Twice a month, Berkshire native Alana Chernila, mother of two, and author of the cookbook, The Homemade Pantry: 101 Foods You Can Stop Buying & Start Making (Clarkson Potter), contributes a thoughtful and heartfelt essay/recipe created exclusively for Rural Intelligence readers. Her first cookbook has achieved top-seller status, and Chernila has a new one in the works, titled “The Homemade Kitchen,” due out in 2015.

Happy Pumpkin Spice season!

Lattes. Cheesecakes. Lip balm. Scented candles. The world is sprinkled in cinnamon and nutmeg. Just walk down Stockbridge’s Main Street and Yankee Candle will happily remind you it’s time to LOVE pumpkin spice.

And I do. I live in the nearly Starbucks-free Berkshire bubble so I’ve never actually been tempted by the ubiquitous Starbucks pumpkin spice latte, but I’ve been scooping cinnamon, ginger, and nutmeg with wild abandon lately. That spicy sweetness seasons these sunny orange days so well. (Of course, cloves and allspice are controversial but appropriate additions — you make the call).  But I love the mixture even more with the bonus of actual pumpkin, which is usually not the case. And although you can buy cans of pumpkin puree year round, this week the little pumpkins appeared at farm stands and in front of grocery stores — the sweet round pumpkins marked sugar or pie (or, perhaps, depending on the farmer, something far more interesting like winter luxury or long pie) that are not for carving, but for eating. These pumpkins are inexpensive and easy to find, and because their flesh freezes beautifully, I roast up a big batch and stock the freezer.

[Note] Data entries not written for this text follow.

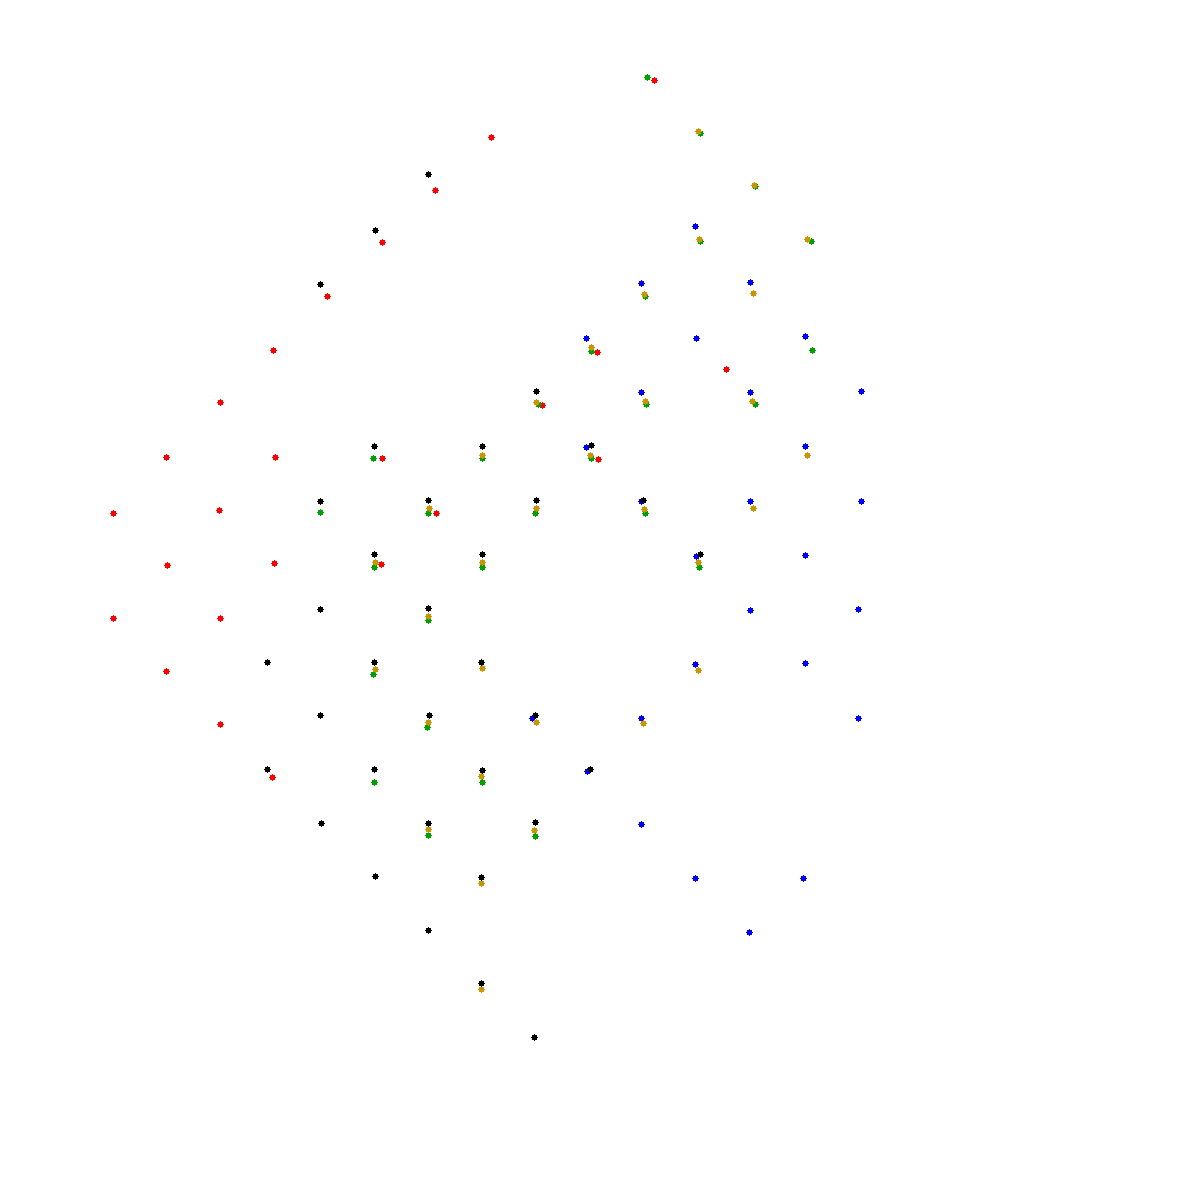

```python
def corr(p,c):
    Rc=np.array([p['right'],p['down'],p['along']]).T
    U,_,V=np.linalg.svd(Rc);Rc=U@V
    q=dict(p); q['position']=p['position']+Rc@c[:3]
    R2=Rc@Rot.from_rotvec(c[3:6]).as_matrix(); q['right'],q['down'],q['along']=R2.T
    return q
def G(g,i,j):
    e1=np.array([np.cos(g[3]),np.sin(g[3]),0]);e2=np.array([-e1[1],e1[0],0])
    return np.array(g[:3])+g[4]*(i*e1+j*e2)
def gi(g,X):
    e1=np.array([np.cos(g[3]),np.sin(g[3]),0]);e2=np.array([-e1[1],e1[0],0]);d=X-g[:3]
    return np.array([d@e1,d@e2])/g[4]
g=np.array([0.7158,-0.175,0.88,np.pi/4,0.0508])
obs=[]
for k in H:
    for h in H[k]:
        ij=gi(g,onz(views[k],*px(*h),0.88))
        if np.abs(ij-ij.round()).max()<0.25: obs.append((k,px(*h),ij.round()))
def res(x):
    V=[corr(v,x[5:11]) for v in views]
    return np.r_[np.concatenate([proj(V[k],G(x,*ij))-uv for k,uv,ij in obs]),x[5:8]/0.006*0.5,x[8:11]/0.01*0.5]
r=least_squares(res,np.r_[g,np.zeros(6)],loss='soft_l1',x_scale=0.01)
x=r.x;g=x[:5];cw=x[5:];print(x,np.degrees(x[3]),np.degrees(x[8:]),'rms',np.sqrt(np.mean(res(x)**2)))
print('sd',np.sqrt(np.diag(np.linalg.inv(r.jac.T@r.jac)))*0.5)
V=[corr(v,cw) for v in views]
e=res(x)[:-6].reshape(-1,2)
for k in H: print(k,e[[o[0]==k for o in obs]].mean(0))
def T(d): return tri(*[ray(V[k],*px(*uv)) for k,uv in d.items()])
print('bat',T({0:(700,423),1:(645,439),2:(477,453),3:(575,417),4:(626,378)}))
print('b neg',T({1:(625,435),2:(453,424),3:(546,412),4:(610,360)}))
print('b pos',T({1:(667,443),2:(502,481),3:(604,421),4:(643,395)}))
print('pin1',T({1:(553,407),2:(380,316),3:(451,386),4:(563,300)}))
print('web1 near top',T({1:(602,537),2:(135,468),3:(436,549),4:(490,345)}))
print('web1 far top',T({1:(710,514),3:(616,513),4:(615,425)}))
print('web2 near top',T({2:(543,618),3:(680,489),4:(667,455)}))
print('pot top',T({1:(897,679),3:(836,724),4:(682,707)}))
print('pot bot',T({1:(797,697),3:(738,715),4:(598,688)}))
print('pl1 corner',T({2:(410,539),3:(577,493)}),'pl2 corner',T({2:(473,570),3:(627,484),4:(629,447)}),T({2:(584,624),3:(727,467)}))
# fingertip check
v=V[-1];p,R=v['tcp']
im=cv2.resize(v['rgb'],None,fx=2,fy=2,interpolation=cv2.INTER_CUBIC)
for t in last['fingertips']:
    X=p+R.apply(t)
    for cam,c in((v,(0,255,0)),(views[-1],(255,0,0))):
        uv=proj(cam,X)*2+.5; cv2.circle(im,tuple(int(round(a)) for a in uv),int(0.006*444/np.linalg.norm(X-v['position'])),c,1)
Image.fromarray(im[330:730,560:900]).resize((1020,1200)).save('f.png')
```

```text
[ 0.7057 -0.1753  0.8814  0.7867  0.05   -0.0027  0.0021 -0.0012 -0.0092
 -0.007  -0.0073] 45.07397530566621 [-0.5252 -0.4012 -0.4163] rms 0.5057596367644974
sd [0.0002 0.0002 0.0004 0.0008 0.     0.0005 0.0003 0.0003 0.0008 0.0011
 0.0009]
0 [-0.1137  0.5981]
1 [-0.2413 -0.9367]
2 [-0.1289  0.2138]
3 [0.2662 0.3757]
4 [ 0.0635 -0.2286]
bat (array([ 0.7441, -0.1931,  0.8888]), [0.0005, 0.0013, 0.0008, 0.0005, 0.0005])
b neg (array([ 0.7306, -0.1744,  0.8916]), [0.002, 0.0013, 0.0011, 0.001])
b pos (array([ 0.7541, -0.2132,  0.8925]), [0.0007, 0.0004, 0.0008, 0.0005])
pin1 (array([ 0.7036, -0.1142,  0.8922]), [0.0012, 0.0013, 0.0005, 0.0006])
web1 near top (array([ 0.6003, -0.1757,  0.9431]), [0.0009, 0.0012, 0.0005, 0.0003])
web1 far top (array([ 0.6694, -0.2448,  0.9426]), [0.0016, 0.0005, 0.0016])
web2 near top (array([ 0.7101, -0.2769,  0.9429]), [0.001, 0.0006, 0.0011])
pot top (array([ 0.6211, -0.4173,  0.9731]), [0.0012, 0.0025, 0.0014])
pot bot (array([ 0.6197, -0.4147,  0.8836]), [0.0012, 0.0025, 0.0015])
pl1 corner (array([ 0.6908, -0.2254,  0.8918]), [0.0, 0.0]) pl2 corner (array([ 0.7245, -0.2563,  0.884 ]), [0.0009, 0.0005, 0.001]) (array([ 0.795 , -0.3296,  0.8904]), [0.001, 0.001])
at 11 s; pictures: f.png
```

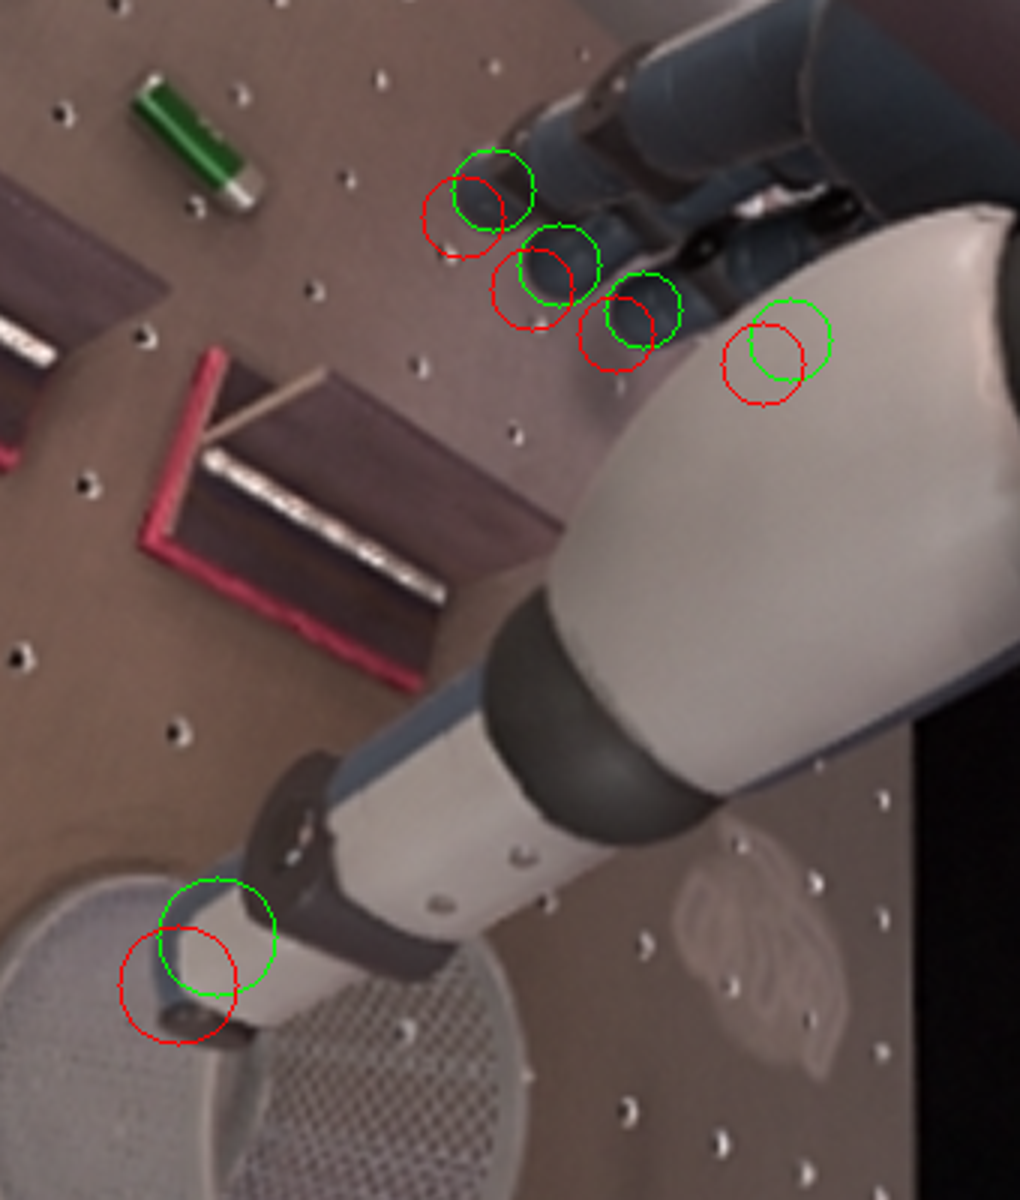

To make your own pumpkin puree, cut small pumpkins in half, or larger ones in quarters. Scoop out the strings and seeds, and save the seeds for roasting. Bake the pumpkins flesh-side down on a greased baking sheet until they’re very soft when pricked with a fork, 75 to 90 minutes. Remove from the oven and flip the pumpkin pieces over (away from your face so the steam doesn’t burn you). Let them cool, and then puree in batches in a food processor. Freeze in quart-sized freezer bags for up to a year. Homemade pumpkin puree often has a higher water content than canned, so it’s good to drain it through a fine-meshed sieve before using it in a baking recipe.

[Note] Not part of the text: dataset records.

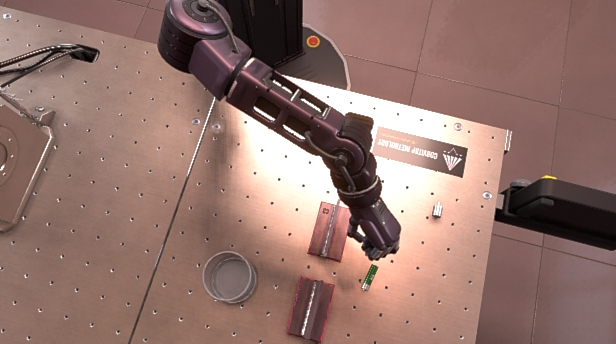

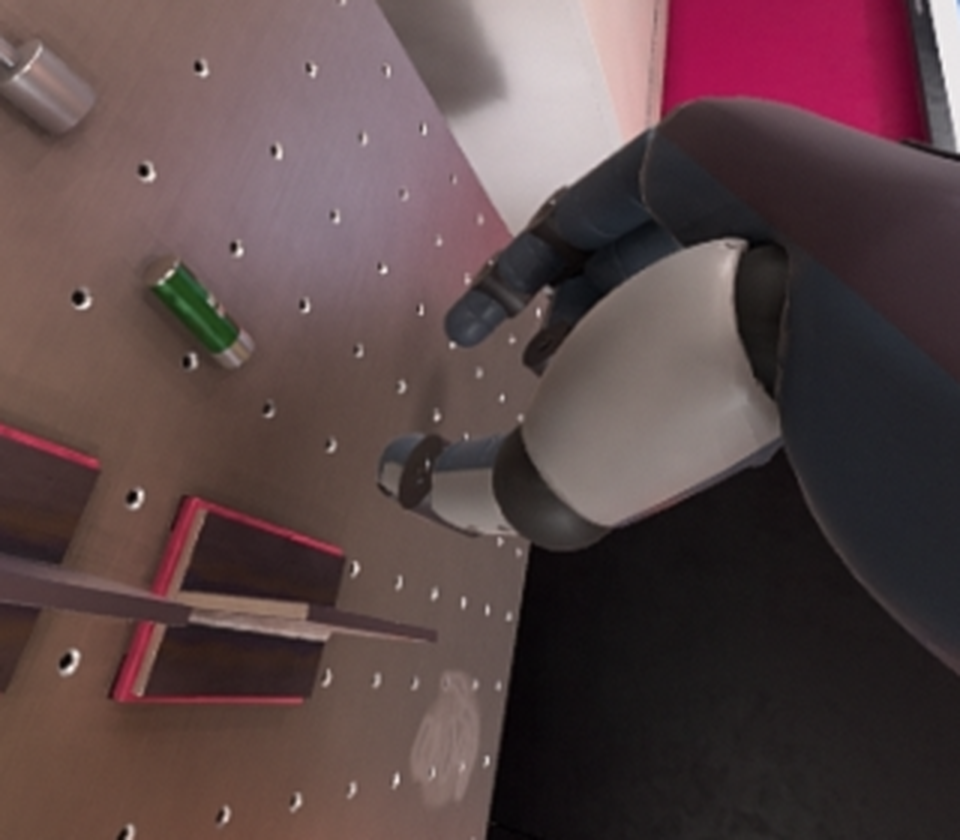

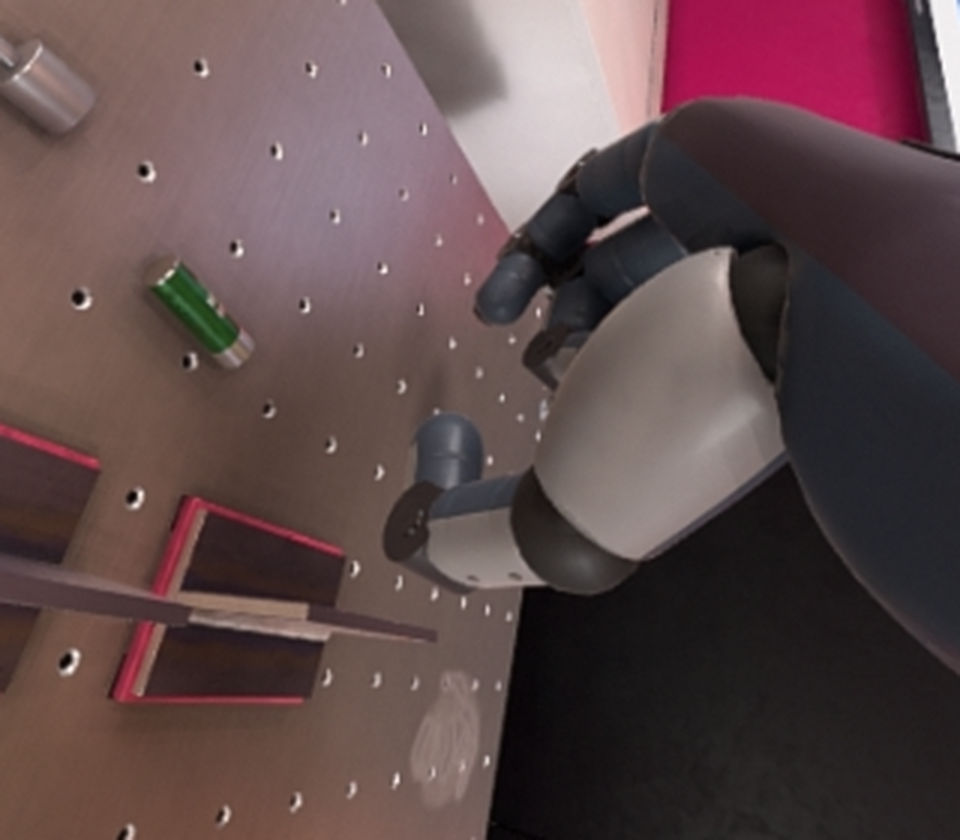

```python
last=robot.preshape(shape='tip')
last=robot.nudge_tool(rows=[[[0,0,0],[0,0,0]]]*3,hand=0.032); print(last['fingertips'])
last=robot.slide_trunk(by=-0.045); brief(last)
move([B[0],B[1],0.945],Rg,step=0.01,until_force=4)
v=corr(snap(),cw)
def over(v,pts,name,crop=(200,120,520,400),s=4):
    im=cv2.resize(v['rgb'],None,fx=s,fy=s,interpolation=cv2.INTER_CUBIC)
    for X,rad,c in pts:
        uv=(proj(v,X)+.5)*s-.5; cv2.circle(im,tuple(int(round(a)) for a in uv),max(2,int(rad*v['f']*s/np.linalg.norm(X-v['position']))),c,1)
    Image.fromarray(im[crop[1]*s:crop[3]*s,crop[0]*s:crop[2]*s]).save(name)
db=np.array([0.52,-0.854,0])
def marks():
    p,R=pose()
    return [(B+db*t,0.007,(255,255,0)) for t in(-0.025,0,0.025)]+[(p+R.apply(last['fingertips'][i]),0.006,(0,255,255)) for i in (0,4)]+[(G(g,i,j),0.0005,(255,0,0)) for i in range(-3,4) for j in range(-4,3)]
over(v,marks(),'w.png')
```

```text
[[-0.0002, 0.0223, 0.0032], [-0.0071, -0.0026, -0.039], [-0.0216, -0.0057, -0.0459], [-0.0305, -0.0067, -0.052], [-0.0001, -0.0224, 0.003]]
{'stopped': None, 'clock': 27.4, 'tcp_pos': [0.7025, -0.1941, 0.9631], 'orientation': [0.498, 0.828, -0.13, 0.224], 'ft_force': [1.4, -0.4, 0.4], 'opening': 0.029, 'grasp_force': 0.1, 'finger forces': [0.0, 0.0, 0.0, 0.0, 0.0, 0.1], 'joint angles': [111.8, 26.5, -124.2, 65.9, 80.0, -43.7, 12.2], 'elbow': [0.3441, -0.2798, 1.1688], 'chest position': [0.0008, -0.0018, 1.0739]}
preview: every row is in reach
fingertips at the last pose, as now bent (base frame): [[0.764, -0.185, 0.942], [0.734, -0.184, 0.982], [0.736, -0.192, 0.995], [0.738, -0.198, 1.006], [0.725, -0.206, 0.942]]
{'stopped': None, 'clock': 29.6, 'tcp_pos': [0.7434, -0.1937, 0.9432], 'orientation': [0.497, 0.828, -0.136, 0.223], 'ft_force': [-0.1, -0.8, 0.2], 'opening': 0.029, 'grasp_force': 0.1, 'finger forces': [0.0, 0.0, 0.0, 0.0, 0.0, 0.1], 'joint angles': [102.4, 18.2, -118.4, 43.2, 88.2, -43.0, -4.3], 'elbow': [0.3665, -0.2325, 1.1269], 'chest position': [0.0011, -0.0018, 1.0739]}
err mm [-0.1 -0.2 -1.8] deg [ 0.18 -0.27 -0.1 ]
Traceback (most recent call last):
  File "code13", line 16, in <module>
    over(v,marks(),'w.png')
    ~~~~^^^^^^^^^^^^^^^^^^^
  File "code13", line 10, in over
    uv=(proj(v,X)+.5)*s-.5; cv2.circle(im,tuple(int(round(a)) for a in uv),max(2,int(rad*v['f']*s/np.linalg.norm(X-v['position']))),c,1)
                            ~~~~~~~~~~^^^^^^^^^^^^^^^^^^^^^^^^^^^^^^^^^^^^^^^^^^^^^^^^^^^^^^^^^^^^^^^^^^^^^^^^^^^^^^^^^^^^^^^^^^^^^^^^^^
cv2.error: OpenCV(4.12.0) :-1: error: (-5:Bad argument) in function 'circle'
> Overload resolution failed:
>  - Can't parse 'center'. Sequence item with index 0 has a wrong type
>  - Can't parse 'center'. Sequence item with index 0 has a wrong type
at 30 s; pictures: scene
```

One of my favorite ways to use pumpkin these days has been in these super simple pumpkin muffins adapted from Lisa Leake’s new book, 100 Days of Real Food. They’re whole grain, sweetened only with honey, and come together in just a few minutes. They’re also great out of the freezer, and if I pull muffins out of the freezer in the morning for the girls’ lunches, they’re as good as fresh-baked by lunchtime.

Pumpkin Muffins
Adapted from Lisa Leake’s 100 Days of Real Food
Makes 12 muffins

1/3 cup unsalted butter
½ cup honey
2 cups whole spelt flour
1 tablespoon cinnamon
½ teaspoon grated nutmeg
1 teaspoon ground ginger
½ teaspoon baking soda
½ teaspoon baking powder
½ teaspoon salt
2 large eggs
1 cup pumpkin puree (drained before measuring if you’re using homemade)

1. Preheat the oven to 350°F. Line a standard 12-cup muffin tin with paper liners. Melt the butter in a medium saucepan over medium low heat. Stir in the honey and set aside to cool slightly.

2. Whisk together the flour, cinnamon, nutmeg, ginger, baking soda, baking powder, and salt in a large bowl. Make a well in the dry ingredients, and crack the eggs right into the bowl. Add the butter mixture and stir with a few swift strokes until barely combined. Finally, add the pumpkin puree and combine with a few more strong strokes of the spoon. Divide the mixture between the muffin cups and bake until a toothpick comes out clean when inserted into one of the middle muffins, about 20 minutes.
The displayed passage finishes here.